No such conservation of either morphology or information is likely for an
upload.
>
> > > You're sharing the same physical layer. If it doesn't sound ominous,
> > > it should.
> >
> > Yes. That is ominous. But those native to the physical layer would have an
> > easier time manipulating the physical layer. Uploads would need an interface
>to
> There is no fundamental difference between postbiology and you. All
> cognition is embodied.
What? Just the differences in the matter substrate *and* the volatility of the
information embodied thereby. Nothing fundamental to see here! Move along,
citizen.
> Only, postbiology is a lot fitter than you.
What is your evidence for this assumption? Or is it an article of faith? Do you
mean more fit than me in the vacuum of space or in the jungle? In a virtual
reality or within ten feet of an active Tesla coil? Fitness is relative
to your environment, to the guy next to you, to any predators, and to the
"microbes" beneath your contempt. And if postbiology is manufactured using
modern practices, then it would
probably fail once its warranty period expired.
BTW I dislike the term postbiology. Biology is the study of life and would be
just as applicable to machine-phase life as to wet-carbon life.
> Far more adept at manipulating
> the physical layer.
Well we were originally talking about uploads and now we are talking about
postbiology. Uploads would have to compete with other processor threads for
access to IO
ports on their box. As long as we meat people don't make some stupid mistakes,
what is on the other end of that IO port is under our control. Independently
evolved hive-minded nanospiders on the other hand could pose a serious
problem.
> So we are the endangered species, for a change.
> It would be an act of cosmic irony, if the perpetrators of the Holocene
> extinction event themselves succumbed to habitat destruction and industrial
> pollution at the hands of their offspring. Mere indifference would be enough.
There is no irony in this and H. sapiens would not be the first species to have
done this. The cyanobacteria did exactly this when they evolved chlorophyll and
threated all life by unleashing oxygen on the world.
> > do so and interfaces can be manipulated.
>
> What is your interface to reality? Why is it not being manipulated?

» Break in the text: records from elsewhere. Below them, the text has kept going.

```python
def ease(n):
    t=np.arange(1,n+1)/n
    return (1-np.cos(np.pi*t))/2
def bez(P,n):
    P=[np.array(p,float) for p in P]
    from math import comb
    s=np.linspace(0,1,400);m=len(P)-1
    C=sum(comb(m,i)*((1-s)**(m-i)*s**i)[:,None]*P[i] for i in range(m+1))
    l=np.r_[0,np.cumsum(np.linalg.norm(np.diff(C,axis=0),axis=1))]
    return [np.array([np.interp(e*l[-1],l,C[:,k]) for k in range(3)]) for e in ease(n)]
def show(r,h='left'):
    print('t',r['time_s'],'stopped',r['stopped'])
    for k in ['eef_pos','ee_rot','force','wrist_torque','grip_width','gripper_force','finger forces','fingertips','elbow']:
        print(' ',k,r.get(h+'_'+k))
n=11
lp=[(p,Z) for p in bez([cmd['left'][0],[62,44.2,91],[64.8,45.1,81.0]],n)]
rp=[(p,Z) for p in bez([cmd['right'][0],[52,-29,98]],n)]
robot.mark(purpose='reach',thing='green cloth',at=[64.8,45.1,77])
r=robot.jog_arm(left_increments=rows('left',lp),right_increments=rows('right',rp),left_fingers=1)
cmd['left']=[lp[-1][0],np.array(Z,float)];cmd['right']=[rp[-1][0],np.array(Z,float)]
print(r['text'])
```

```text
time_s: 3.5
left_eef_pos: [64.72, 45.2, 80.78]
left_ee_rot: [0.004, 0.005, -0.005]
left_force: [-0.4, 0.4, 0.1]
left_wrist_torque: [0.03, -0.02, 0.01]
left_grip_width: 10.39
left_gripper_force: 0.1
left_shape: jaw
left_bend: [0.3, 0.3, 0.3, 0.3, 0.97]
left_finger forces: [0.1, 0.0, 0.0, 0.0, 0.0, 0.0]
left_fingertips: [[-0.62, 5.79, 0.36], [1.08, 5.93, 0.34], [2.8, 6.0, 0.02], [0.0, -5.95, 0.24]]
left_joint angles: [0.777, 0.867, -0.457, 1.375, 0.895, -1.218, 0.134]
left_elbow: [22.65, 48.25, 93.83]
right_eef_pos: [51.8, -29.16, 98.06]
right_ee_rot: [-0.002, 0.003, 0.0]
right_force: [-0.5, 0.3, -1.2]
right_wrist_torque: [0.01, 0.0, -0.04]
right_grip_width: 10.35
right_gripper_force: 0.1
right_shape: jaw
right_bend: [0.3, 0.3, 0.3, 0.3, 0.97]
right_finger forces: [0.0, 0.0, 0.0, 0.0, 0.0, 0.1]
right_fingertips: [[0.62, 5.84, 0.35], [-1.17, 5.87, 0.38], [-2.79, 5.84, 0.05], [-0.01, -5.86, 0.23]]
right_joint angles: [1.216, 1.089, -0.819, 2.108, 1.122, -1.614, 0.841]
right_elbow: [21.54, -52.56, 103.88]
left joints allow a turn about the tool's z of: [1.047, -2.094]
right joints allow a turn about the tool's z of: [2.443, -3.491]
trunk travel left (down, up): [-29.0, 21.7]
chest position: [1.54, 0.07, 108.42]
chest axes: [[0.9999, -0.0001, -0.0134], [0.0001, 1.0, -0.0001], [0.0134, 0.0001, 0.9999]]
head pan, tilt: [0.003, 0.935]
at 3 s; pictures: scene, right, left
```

> So what should be different?
My senses and effector organs are my interface to reality. They are, every time
I flip on a TV.The difference is
that my interface is more fundamental than my processor because it evolved
first. This would likely be the converse of the situation faced by uploads where
IO devices would be ancillary to core data processing and storage devices. Sure
virtual eyes could see virtual skies but the ccd camera for peeping at the
"real world" may not even be connected.
> > > Everyone seems to think everybody will be so very smart.
> > > Diversity works in all directions.
> >
> > It's much worse than that. Imagine being locked in a (unix) box with John
>
> Imagine suffering from locked-in syndrome.
>
> > Malkovitch for a thousand subjective years. Could you guarantee that at the
>end
>
>
> So don't do it, then.
I just don't see the enlightened self-interest of uploading. You don't get to
live forever. Instead a bit-pattern that very quickly diverges away from you
gets indefinite run time. That's not any closer to immortality than having kids
or writing a book. Even if one didn't upload onself, a simple brute-force search
of permutation space is liable to hit upon any specific bit-pattern of
your evolution in finite time. That means that given enough evolving bit
patterns any bit pattern that represents "you" at any instant of time would very
likely to be converged upon by another entity in the course of their own
evolution. So for example, some other upload could assume the same bit pattern
you might have had at some stage of your evolution. You and someone else could
become identical copies of one another for some duration because of the birthday
paradox. If identity becomes too malleable somewhere along the line,
it becomes concomitantly meaningless.
And if one contends that identity is inherently meaningless, then what precisely
are you "preserving" with an upload?
> You're also subject to selection pressures. Good old Darwin.
>
> > or the virtual environment itself that would feedback on their configuration
>
> The virtual environment does not differ from real environment in any
> other way than it can be more easily changed. Just because it can
> it doesn't mean it will, because you will need a consensus for continuing
> interactions with others. Extreme solipsism is incompatible with
> sustainable existance.
Virtual environments differ from reality another way too. I offer without proof
that any simulation ought to be a reduced dimensionality subspace of reality.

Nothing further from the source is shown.